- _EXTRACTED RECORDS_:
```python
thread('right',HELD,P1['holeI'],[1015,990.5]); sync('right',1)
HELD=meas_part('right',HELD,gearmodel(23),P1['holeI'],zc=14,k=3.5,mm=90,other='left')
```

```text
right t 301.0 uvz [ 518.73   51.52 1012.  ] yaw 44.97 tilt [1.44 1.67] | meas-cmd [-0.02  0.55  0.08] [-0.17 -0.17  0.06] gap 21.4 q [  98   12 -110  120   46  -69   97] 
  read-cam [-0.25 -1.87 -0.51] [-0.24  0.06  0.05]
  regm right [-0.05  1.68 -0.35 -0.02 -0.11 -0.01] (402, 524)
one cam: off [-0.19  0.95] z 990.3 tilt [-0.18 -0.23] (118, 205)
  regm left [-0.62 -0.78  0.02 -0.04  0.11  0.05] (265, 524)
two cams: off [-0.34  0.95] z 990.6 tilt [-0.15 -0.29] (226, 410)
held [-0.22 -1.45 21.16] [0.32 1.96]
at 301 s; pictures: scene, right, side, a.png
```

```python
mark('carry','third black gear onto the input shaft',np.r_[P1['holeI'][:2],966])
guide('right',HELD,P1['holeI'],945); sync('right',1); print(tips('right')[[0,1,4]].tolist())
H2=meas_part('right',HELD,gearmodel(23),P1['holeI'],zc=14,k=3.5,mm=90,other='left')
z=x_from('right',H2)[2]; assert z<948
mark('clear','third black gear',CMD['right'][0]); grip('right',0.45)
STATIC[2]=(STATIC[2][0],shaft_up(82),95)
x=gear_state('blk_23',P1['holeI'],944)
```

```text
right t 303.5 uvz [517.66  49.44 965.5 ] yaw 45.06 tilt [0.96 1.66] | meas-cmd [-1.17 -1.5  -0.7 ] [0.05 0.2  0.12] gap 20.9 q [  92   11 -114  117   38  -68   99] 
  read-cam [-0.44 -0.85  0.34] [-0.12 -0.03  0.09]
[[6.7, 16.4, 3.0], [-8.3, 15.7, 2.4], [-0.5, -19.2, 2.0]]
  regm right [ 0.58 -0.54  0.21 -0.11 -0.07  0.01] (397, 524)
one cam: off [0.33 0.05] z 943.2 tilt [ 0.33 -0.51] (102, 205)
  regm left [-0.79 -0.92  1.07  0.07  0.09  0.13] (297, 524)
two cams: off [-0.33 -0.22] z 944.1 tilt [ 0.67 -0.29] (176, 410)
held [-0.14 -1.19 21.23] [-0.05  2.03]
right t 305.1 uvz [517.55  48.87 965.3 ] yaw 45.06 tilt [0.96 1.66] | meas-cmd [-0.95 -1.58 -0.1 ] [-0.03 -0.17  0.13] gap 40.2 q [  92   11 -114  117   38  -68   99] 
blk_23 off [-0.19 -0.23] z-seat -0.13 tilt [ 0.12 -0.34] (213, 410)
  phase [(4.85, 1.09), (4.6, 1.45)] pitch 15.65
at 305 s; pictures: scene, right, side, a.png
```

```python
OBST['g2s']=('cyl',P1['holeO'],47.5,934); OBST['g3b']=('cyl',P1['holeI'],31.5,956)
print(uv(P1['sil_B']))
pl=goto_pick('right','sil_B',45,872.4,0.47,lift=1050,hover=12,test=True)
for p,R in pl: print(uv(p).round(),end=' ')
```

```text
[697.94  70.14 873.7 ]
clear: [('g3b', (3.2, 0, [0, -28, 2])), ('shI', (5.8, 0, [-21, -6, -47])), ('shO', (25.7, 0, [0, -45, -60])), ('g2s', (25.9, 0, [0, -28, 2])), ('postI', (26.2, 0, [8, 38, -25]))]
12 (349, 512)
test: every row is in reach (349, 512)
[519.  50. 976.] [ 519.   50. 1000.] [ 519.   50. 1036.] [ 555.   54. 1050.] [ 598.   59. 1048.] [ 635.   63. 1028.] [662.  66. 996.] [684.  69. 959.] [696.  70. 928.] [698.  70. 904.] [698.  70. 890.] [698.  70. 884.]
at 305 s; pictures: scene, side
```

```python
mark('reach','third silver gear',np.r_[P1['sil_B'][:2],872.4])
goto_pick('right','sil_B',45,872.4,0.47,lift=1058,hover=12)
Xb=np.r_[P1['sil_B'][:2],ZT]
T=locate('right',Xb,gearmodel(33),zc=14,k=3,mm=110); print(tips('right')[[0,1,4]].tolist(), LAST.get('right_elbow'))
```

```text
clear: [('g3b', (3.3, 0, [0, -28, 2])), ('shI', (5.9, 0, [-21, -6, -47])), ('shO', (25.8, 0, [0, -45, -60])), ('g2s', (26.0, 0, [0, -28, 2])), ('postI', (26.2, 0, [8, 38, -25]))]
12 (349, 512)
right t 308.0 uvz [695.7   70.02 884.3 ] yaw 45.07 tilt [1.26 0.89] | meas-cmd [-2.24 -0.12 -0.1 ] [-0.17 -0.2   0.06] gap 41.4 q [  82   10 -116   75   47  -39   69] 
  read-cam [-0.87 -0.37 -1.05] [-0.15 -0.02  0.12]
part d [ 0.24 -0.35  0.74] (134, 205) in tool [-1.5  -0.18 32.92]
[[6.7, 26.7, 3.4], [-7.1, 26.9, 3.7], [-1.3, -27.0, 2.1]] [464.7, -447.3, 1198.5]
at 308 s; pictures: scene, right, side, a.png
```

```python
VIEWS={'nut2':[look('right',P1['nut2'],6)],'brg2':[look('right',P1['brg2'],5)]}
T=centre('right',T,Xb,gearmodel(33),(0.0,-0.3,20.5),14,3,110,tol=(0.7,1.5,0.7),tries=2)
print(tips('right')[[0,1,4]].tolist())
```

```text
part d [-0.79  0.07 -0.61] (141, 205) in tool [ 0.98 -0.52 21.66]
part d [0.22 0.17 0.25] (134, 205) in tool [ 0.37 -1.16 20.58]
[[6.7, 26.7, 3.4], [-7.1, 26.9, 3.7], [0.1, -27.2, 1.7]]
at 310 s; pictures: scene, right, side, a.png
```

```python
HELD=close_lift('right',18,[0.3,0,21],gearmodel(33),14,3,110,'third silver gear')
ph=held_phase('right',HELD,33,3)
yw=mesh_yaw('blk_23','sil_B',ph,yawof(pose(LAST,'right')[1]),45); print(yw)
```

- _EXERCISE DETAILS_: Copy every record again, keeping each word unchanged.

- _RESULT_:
```python
thread('right',HELD,P1['holeI'],[1015,990.5]); sync('right',1)
HELD=meas_part('right',HELD,gearmodel(23),P1['holeI'],zc=14,k=3.5,mm=90,other='left')
```

```text
right t 301.0 uvz [ 518.73   51.52 1012.  ] yaw 44.97 tilt [1.44 1.67] | meas-cmd [-0.02  0.55  0.08] [-0.17 -0.17  0.06] gap 21.4 q [  98   12 -110  120   46  -69   97] 
  read-cam [-0.25 -1.87 -0.51] [-0.24  0.06  0.05]
  regm right [-0.05  1.68 -0.35 -0.02 -0.11 -0.01] (402, 524)
one cam: off [-0.19  0.95] z 990.3 tilt [-0.18 -0.23] (118, 205)
  regm left [-0.62 -0.78  0.02 -0.04  0.11  0.05] (265, 524)
two cams: off [-0.34  0.95] z 990.6 tilt [-0.15 -0.29] (226, 410)
held [-0.22 -1.45 21.16] [0.32 1.96]
at 301 s; pictures: scene, right, side, a.png
```

```python
mark('carry','third black gear onto the input shaft',np.r_[P1['holeI'][:2],966])
guide('right',HELD,P1['holeI'],945); sync('right',1); print(tips('right')[[0,1,4]].tolist())
H2=meas_part('right',HELD,gearmodel(23),P1['holeI'],zc=14,k=3.5,mm=90,other='left')
z=x_from('right',H2)[2]; assert z<948
mark('clear','third black gear',CMD['right'][0]); grip('right',0.45)
STATIC[2]=(STATIC[2][0],shaft_up(82),95)
x=gear_state('blk_23',P1['holeI'],944)
```

```text
right t 303.5 uvz [517.66  49.44 965.5 ] yaw 45.06 tilt [0.96 1.66] | meas-cmd [-1.17 -1.5  -0.7 ] [0.05 0.2  0.12] gap 20.9 q [  92   11 -114  117   38  -68   99] 
  read-cam [-0.44 -0.85  0.34] [-0.12 -0.03  0.09]
[[6.7, 16.4, 3.0], [-8.3, 15.7, 2.4], [-0.5, -19.2, 2.0]]
  regm right [ 0.58 -0.54  0.21 -0.11 -0.07  0.01] (397, 524)
one cam: off [0.33 0.05] z 943.2 tilt [ 0.33 -0.51] (102, 205)
  regm left [-0.79 -0.92  1.07  0.07  0.09  0.13] (297, 524)
two cams: off [-0.33 -0.22] z 944.1 tilt [ 0.67 -0.29] (176, 410)
held [-0.14 -1.19 21.23] [-0.05  2.03]
right t 305.1 uvz [517.55  48.87 965.3 ] yaw 45.06 tilt [0.96 1.66] | meas-cmd [-0.95 -1.58 -0.1 ] [-0.03 -0.17  0.13] gap 40.2 q [  92   11 -114  117   38  -68   99] 
blk_23 off [-0.19 -0.23] z-seat -0.13 tilt [ 0.12 -0.34] (213, 410)
  phase [(4.85, 1.09), (4.6, 1.45)] pitch 15.65
at 305 s; pictures: scene, right, side, a.png
```

```python
OBST['g2s']=('cyl',P1['holeO'],47.5,934); OBST['g3b']=('cyl',P1['holeI'],31.5,956)
print(uv(P1['sil_B']))
pl=goto_pick('right','sil_B',45,872.4,0.47,lift=1050,hover=12,test=True)
for p,R in pl: print(uv(p).round(),end=' ')
```

```text
[697.94  70.14 873.7 ]
clear: [('g3b', (3.2, 0, [0, -28, 2])), ('shI', (5.8, 0, [-21, -6, -47])), ('shO', (25.7, 0, [0, -45, -60])), ('g2s', (25.9, 0, [0, -28, 2])), ('postI', (26.2, 0, [8, 38, -25]))]
12 (349, 512)
test: every row is in reach (349, 512)
[519.  50. 976.] [ 519.   50. 1000.] [ 519.   50. 1036.] [ 555.   54. 1050.] [ 598.   59. 1048.] [ 635.   63. 1028.] [662.  66. 996.] [684.  69. 959.] [696.  70. 928.] [698.  70. 904.] [698.  70. 890.] [698.  70. 884.]
at 305 s; pictures: scene, side
```

```python
mark('reach','third silver gear',np.r_[P1['sil_B'][:2],872.4])
goto_pick('right','sil_B',45,872.4,0.47,lift=1058,hover=12)
Xb=np.r_[P1['sil_B'][:2],ZT]
T=locate('right',Xb,gearmodel(33),zc=14,k=3,mm=110); print(tips('right')[[0,1,4]].tolist(), LAST.get('right_elbow'))
```

```text
clear: [('g3b', (3.3, 0, [0, -28, 2])), ('shI', (5.9, 0, [-21, -6, -47])), ('shO', (25.8, 0, [0, -45, -60])), ('g2s', (26.0, 0, [0, -28, 2])), ('postI', (26.2, 0, [8, 38, -25]))]
12 (349, 512)
right t 308.0 uvz [695.7   70.02 884.3 ] yaw 45.07 tilt [1.26 0.89] | meas-cmd [-2.24 -0.12 -0.1 ] [-0.17 -0.2   0.06] gap 41.4 q [  82   10 -116   75   47  -39   69] 
  read-cam [-0.87 -0.37 -1.05] [-0.15 -0.02  0.12]
part d [ 0.24 -0.35  0.74] (134, 205) in tool [-1.5  -0.18 32.92]
[[6.7, 26.7, 3.4], [-7.1, 26.9, 3.7], [-1.3, -27.0, 2.1]] [464.7, -447.3, 1198.5]
at 308 s; pictures: scene, right, side, a.png
```

```python
VIEWS={'nut2':[look('right',P1['nut2'],6)],'brg2':[look('right',P1['brg2'],5)]}
T=centre('right',T,Xb,gearmodel(33),(0.0,-0.3,20.5),14,3,110,tol=(0.7,1.5,0.7),tries=2)
print(tips('right')[[0,1,4]].tolist())
```

```text
part d [-0.79  0.07 -0.61] (141, 205) in tool [ 0.98 -0.52 21.66]
part d [0.22 0.17 0.25] (134, 205) in tool [ 0.37 -1.16 20.58]
[[6.7, 26.7, 3.4], [-7.1, 26.9, 3.7], [0.1, -27.2, 1.7]]
at 310 s; pictures: scene, right, side, a.png
```

```python
HELD=close_lift('right',18,[0.3,0,21],gearmodel(33),14,3,110,'third silver gear')
ph=held_phase('right',HELD,33,3)
yw=mesh_yaw('blk_23','sil_B',ph,yawof(pose(LAST,'right')[1]),45); print(yw)
```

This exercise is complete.